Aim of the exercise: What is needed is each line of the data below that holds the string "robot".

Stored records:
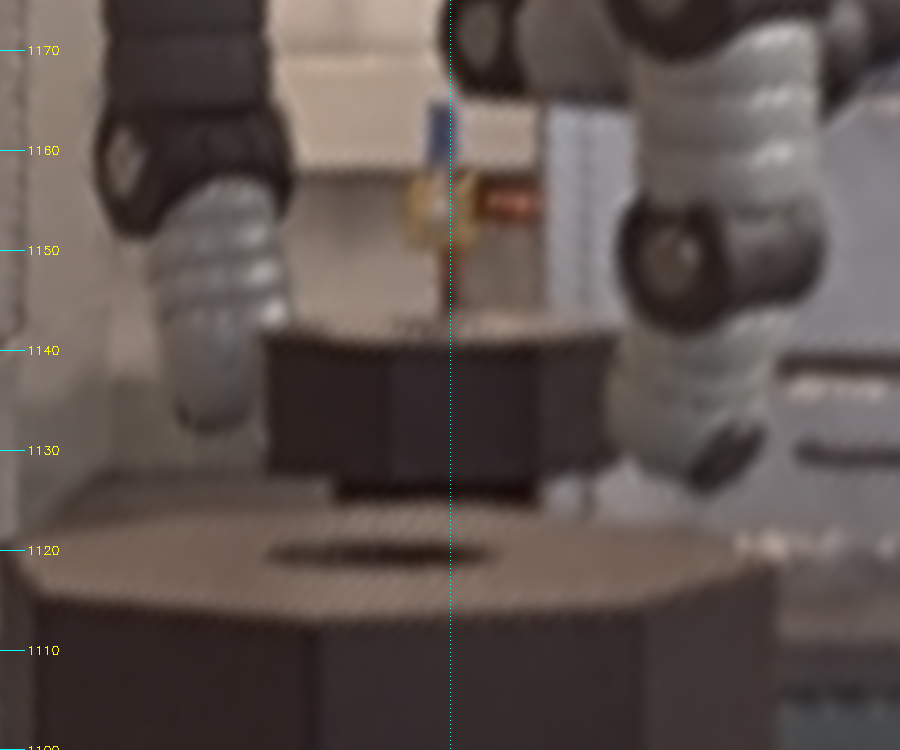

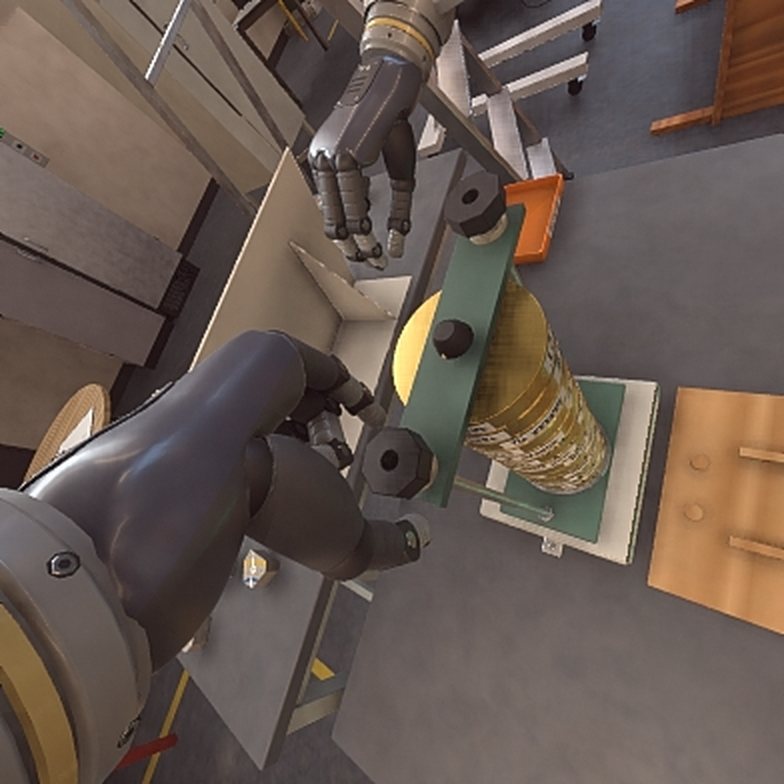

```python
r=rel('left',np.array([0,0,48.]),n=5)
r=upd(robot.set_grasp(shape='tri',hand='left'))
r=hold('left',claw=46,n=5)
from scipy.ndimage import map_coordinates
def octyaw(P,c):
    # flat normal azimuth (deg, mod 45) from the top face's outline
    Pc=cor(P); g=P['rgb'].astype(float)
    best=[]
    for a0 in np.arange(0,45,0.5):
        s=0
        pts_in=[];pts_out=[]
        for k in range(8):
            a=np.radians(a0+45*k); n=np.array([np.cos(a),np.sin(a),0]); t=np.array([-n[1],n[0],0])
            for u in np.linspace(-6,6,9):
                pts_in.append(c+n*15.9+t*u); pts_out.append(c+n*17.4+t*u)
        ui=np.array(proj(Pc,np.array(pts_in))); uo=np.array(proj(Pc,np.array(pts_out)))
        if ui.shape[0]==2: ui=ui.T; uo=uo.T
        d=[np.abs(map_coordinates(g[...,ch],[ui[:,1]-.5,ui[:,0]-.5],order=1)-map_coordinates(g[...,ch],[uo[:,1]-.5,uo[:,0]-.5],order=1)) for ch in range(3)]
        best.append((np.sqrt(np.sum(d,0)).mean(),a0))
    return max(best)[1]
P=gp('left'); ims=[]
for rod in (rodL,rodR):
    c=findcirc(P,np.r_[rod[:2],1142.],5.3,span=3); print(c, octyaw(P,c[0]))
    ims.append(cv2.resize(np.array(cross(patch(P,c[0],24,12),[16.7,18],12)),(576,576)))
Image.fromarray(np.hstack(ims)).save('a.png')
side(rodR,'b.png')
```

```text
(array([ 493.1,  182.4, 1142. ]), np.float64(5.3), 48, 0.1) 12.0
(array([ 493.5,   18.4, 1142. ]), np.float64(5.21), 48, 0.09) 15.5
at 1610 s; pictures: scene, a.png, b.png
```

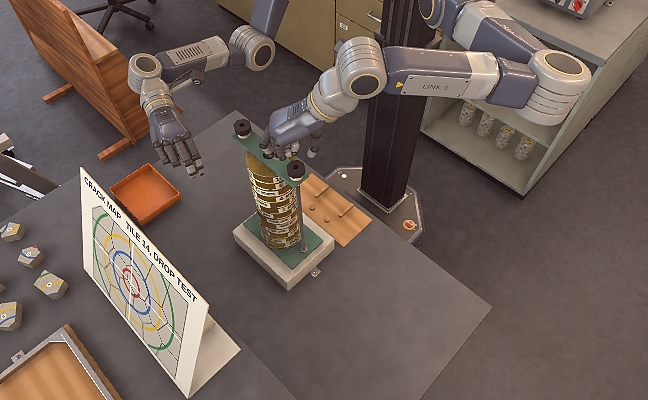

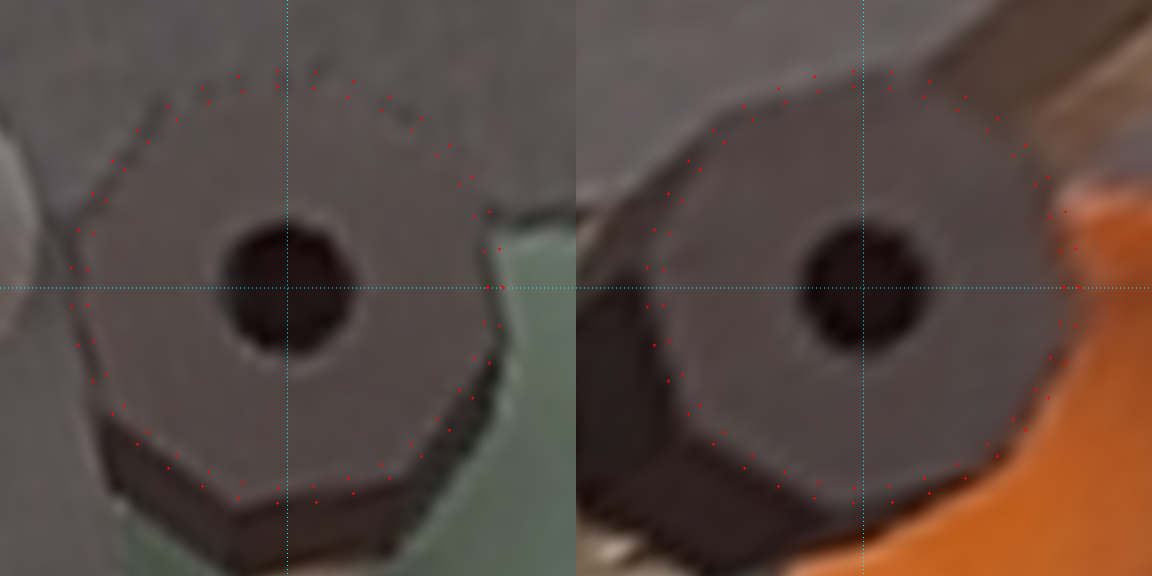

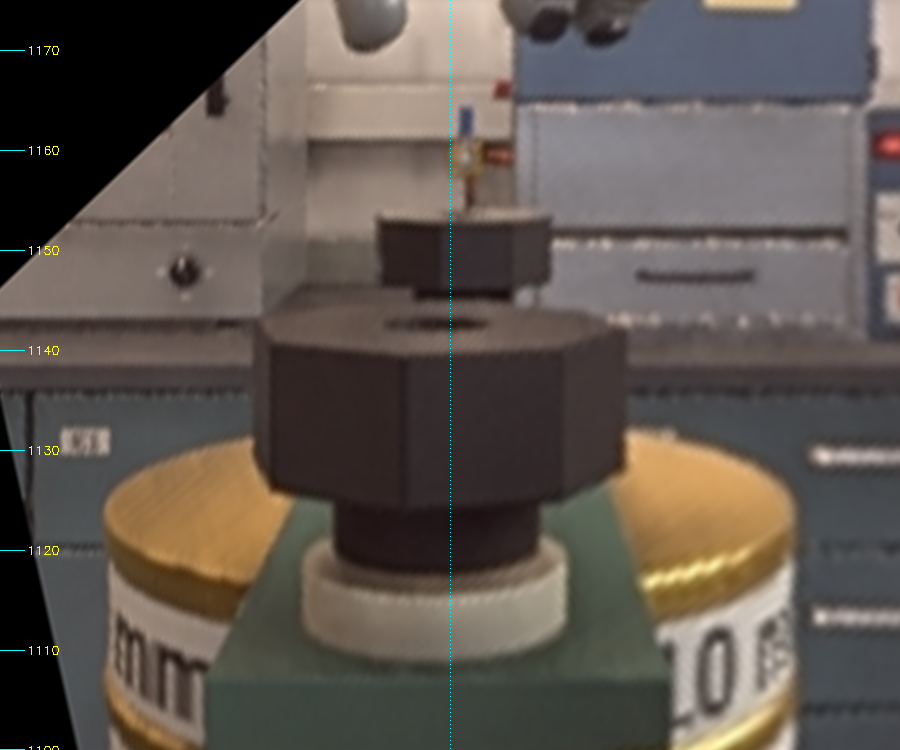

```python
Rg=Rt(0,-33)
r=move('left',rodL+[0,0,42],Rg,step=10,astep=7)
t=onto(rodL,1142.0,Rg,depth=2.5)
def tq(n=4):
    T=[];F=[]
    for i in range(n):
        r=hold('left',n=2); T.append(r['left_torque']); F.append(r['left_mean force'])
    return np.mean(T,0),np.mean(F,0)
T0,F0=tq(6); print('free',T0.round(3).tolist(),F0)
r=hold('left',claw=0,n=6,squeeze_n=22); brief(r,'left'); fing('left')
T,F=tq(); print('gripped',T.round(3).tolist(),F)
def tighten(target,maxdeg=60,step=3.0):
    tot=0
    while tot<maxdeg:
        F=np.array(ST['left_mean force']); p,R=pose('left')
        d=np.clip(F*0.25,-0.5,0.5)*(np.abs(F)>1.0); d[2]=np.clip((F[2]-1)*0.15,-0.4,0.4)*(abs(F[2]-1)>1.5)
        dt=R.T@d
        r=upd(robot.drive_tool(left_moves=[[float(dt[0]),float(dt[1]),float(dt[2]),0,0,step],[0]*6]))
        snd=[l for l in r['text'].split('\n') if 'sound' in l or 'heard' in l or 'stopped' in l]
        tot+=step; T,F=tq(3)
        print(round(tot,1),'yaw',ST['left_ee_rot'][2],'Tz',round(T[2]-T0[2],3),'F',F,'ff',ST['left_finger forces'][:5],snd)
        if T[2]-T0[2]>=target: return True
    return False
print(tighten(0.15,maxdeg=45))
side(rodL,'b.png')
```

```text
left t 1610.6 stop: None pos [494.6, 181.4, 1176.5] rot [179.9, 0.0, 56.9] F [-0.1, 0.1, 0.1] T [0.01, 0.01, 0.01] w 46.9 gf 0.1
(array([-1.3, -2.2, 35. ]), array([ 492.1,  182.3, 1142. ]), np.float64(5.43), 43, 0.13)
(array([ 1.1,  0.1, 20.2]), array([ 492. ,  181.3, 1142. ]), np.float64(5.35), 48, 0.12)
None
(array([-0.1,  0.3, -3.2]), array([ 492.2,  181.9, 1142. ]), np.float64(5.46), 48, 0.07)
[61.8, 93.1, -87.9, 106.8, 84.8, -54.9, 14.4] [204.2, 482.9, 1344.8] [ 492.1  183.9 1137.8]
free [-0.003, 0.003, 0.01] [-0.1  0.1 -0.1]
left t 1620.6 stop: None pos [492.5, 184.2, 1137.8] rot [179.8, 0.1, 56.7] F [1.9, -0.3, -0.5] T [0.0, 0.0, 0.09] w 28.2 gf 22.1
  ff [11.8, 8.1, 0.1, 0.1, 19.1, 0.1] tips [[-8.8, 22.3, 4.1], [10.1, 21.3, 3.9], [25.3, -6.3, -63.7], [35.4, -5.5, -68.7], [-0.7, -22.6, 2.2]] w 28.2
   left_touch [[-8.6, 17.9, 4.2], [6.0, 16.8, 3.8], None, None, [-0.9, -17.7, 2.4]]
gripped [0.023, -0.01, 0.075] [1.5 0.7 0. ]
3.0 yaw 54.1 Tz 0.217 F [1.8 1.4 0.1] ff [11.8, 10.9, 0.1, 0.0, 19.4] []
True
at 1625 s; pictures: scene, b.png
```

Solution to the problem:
r=upd(robot.set_grasp(shape='tri',hand='left'))
        r=upd(robot.drive_tool(left_moves=[[float(dt[0]),float(dt[1]),float(dt[2]),0,0,step],[0]*6]))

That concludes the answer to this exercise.